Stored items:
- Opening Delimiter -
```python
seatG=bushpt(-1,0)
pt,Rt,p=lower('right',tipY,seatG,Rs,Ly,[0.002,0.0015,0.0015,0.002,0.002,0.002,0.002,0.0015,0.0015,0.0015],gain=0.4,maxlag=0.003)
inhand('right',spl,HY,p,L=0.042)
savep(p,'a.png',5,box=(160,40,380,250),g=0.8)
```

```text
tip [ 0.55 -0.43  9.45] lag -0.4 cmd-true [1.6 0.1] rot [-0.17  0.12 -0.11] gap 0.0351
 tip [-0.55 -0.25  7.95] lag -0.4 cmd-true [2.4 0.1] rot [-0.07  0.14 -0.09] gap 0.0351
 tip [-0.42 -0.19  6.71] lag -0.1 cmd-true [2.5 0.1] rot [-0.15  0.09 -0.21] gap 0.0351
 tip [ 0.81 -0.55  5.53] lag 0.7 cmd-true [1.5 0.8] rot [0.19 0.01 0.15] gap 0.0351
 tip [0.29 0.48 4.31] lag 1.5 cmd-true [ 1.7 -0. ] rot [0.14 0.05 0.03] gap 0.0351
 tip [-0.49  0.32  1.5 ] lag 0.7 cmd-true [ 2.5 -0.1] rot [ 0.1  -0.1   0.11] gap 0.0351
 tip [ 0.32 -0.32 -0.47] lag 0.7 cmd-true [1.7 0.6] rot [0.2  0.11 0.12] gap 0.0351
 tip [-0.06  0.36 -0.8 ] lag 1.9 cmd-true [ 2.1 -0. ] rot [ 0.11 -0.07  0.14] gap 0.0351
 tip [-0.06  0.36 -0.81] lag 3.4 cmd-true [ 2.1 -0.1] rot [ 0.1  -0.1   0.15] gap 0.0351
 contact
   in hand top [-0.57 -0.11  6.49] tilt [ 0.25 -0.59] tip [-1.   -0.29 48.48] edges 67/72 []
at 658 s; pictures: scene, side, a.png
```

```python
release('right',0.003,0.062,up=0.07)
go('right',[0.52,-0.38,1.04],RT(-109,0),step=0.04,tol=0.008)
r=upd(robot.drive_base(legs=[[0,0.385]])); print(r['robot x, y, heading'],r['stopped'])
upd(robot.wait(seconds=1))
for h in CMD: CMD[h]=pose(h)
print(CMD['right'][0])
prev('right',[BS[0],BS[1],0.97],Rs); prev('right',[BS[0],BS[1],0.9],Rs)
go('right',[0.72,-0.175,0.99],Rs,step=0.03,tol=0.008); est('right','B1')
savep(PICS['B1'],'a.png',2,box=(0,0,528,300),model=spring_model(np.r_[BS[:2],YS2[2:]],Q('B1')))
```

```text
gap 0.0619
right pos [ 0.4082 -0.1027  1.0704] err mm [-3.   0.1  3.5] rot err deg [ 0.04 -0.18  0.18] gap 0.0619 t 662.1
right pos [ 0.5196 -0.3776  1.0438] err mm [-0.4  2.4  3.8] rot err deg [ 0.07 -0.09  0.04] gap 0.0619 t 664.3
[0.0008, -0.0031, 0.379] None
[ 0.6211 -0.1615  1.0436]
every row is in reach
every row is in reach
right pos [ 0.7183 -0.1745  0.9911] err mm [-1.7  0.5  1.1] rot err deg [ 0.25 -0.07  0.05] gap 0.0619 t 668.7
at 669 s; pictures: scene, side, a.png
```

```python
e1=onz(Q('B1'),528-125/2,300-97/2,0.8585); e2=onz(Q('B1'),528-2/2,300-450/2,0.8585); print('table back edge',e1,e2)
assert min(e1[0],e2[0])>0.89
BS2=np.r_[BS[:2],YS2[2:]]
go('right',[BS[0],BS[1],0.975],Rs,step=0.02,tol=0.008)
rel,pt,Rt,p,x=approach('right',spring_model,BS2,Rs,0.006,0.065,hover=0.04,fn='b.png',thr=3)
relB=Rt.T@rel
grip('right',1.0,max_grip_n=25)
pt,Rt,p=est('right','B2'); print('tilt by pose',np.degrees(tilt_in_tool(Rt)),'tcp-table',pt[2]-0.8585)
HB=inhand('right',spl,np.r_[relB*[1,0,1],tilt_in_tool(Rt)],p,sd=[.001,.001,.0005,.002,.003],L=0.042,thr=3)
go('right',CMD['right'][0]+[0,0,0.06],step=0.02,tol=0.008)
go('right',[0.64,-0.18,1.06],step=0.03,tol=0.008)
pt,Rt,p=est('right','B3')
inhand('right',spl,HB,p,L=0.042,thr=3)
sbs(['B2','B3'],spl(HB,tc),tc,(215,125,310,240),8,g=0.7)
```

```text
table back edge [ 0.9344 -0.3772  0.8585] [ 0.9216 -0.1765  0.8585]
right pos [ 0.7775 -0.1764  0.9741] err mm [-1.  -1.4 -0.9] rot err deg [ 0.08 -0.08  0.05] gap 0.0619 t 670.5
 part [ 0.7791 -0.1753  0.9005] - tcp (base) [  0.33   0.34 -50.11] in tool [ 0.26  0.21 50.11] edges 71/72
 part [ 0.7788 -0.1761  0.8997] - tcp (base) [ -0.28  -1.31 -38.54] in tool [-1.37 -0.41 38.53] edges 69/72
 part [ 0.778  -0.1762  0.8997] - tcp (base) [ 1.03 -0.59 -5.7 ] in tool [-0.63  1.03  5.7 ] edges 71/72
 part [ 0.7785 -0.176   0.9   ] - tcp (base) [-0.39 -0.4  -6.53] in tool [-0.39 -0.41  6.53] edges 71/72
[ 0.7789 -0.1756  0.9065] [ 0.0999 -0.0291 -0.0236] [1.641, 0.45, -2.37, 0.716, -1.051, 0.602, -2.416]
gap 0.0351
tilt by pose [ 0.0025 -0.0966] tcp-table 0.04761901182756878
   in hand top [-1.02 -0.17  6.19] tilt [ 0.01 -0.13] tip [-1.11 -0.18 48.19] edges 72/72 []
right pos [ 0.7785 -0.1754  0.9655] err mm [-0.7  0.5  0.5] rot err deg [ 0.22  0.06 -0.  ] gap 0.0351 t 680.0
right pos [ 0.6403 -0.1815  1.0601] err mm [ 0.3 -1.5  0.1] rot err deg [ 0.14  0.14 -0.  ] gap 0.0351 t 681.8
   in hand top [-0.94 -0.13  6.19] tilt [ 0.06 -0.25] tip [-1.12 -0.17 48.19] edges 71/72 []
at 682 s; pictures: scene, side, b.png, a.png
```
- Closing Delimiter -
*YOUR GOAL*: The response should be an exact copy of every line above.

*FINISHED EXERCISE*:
```python
seatG=bushpt(-1,0)
pt,Rt,p=lower('right',tipY,seatG,Rs,Ly,[0.002,0.0015,0.0015,0.002,0.002,0.002,0.002,0.0015,0.0015,0.0015],gain=0.4,maxlag=0.003)
inhand('right',spl,HY,p,L=0.042)
savep(p,'a.png',5,box=(160,40,380,250),g=0.8)
```

```text
tip [ 0.55 -0.43  9.45] lag -0.4 cmd-true [1.6 0.1] rot [-0.17  0.12 -0.11] gap 0.0351
 tip [-0.55 -0.25  7.95] lag -0.4 cmd-true [2.4 0.1] rot [-0.07  0.14 -0.09] gap 0.0351
 tip [-0.42 -0.19  6.71] lag -0.1 cmd-true [2.5 0.1] rot [-0.15  0.09 -0.21] gap 0.0351
 tip [ 0.81 -0.55  5.53] lag 0.7 cmd-true [1.5 0.8] rot [0.19 0.01 0.15] gap 0.0351
 tip [0.29 0.48 4.31] lag 1.5 cmd-true [ 1.7 -0. ] rot [0.14 0.05 0.03] gap 0.0351
 tip [-0.49  0.32  1.5 ] lag 0.7 cmd-true [ 2.5 -0.1] rot [ 0.1  -0.1   0.11] gap 0.0351
 tip [ 0.32 -0.32 -0.47] lag 0.7 cmd-true [1.7 0.6] rot [0.2  0.11 0.12] gap 0.0351
 tip [-0.06  0.36 -0.8 ] lag 1.9 cmd-true [ 2.1 -0. ] rot [ 0.11 -0.07  0.14] gap 0.0351
 tip [-0.06  0.36 -0.81] lag 3.4 cmd-true [ 2.1 -0.1] rot [ 0.1  -0.1   0.15] gap 0.0351
 contact
   in hand top [-0.57 -0.11  6.49] tilt [ 0.25 -0.59] tip [-1.   -0.29 48.48] edges 67/72 []
at 658 s; pictures: scene, side, a.png
```

```python
release('right',0.003,0.062,up=0.07)
go('right',[0.52,-0.38,1.04],RT(-109,0),step=0.04,tol=0.008)
r=upd(robot.drive_base(legs=[[0,0.385]])); print(r['robot x, y, heading'],r['stopped'])
upd(robot.wait(seconds=1))
for h in CMD: CMD[h]=pose(h)
print(CMD['right'][0])
prev('right',[BS[0],BS[1],0.97],Rs); prev('right',[BS[0],BS[1],0.9],Rs)
go('right',[0.72,-0.175,0.99],Rs,step=0.03,tol=0.008); est('right','B1')
savep(PICS['B1'],'a.png',2,box=(0,0,528,300),model=spring_model(np.r_[BS[:2],YS2[2:]],Q('B1')))
```

```text
gap 0.0619
right pos [ 0.4082 -0.1027  1.0704] err mm [-3.   0.1  3.5] rot err deg [ 0.04 -0.18  0.18] gap 0.0619 t 662.1
right pos [ 0.5196 -0.3776  1.0438] err mm [-0.4  2.4  3.8] rot err deg [ 0.07 -0.09  0.04] gap 0.0619 t 664.3
[0.0008, -0.0031, 0.379] None
[ 0.6211 -0.1615  1.0436]
every row is in reach
every row is in reach
right pos [ 0.7183 -0.1745  0.9911] err mm [-1.7  0.5  1.1] rot err deg [ 0.25 -0.07  0.05] gap 0.0619 t 668.7
at 669 s; pictures: scene, side, a.png
```

```python
e1=onz(Q('B1'),528-125/2,300-97/2,0.8585); e2=onz(Q('B1'),528-2/2,300-450/2,0.8585); print('table back edge',e1,e2)
assert min(e1[0],e2[0])>0.89
BS2=np.r_[BS[:2],YS2[2:]]
go('right',[BS[0],BS[1],0.975],Rs,step=0.02,tol=0.008)
rel,pt,Rt,p,x=approach('right',spring_model,BS2,Rs,0.006,0.065,hover=0.04,fn='b.png',thr=3)
relB=Rt.T@rel
grip('right',1.0,max_grip_n=25)
pt,Rt,p=est('right','B2'); print('tilt by pose',np.degrees(tilt_in_tool(Rt)),'tcp-table',pt[2]-0.8585)
HB=inhand('right',spl,np.r_[relB*[1,0,1],tilt_in_tool(Rt)],p,sd=[.001,.001,.0005,.002,.003],L=0.042,thr=3)
go('right',CMD['right'][0]+[0,0,0.06],step=0.02,tol=0.008)
go('right',[0.64,-0.18,1.06],step=0.03,tol=0.008)
pt,Rt,p=est('right','B3')
inhand('right',spl,HB,p,L=0.042,thr=3)
sbs(['B2','B3'],spl(HB,tc),tc,(215,125,310,240),8,g=0.7)
```

```text
table back edge [ 0.9344 -0.3772  0.8585] [ 0.9216 -0.1765  0.8585]
right pos [ 0.7775 -0.1764  0.9741] err mm [-1.  -1.4 -0.9] rot err deg [ 0.08 -0.08  0.05] gap 0.0619 t 670.5
 part [ 0.7791 -0.1753  0.9005] - tcp (base) [  0.33   0.34 -50.11] in tool [ 0.26  0.21 50.11] edges 71/72
 part [ 0.7788 -0.1761  0.8997] - tcp (base) [ -0.28  -1.31 -38.54] in tool [-1.37 -0.41 38.53] edges 69/72
 part [ 0.778  -0.1762  0.8997] - tcp (base) [ 1.03 -0.59 -5.7 ] in tool [-0.63  1.03  5.7 ] edges 71/72
 part [ 0.7785 -0.176   0.9   ] - tcp (base) [-0.39 -0.4  -6.53] in tool [-0.39 -0.41  6.53] edges 71/72
[ 0.7789 -0.1756  0.9065] [ 0.0999 -0.0291 -0.0236] [1.641, 0.45, -2.37, 0.716, -1.051, 0.602, -2.416]
gap 0.0351
tilt by pose [ 0.0025 -0.0966] tcp-table 0.04761901182756878
   in hand top [-1.02 -0.17  6.19] tilt [ 0.01 -0.13] tip [-1.11 -0.18 48.19] edges 72/72 []
right pos [ 0.7785 -0.1754  0.9655] err mm [-0.7  0.5  0.5] rot err deg [ 0.22  0.06 -0.  ] gap 0.0351 t 680.0
right pos [ 0.6403 -0.1815  1.0601] err mm [ 0.3 -1.5  0.1] rot err deg [ 0.14  0.14 -0.  ] gap 0.0351 t 681.8
   in hand top [-0.94 -0.13  6.19] tilt [ 0.06 -0.25] tip [-1.12 -0.17 48.19] edges 71/72 []
at 682 s; pictures: scene, side, b.png, a.png
```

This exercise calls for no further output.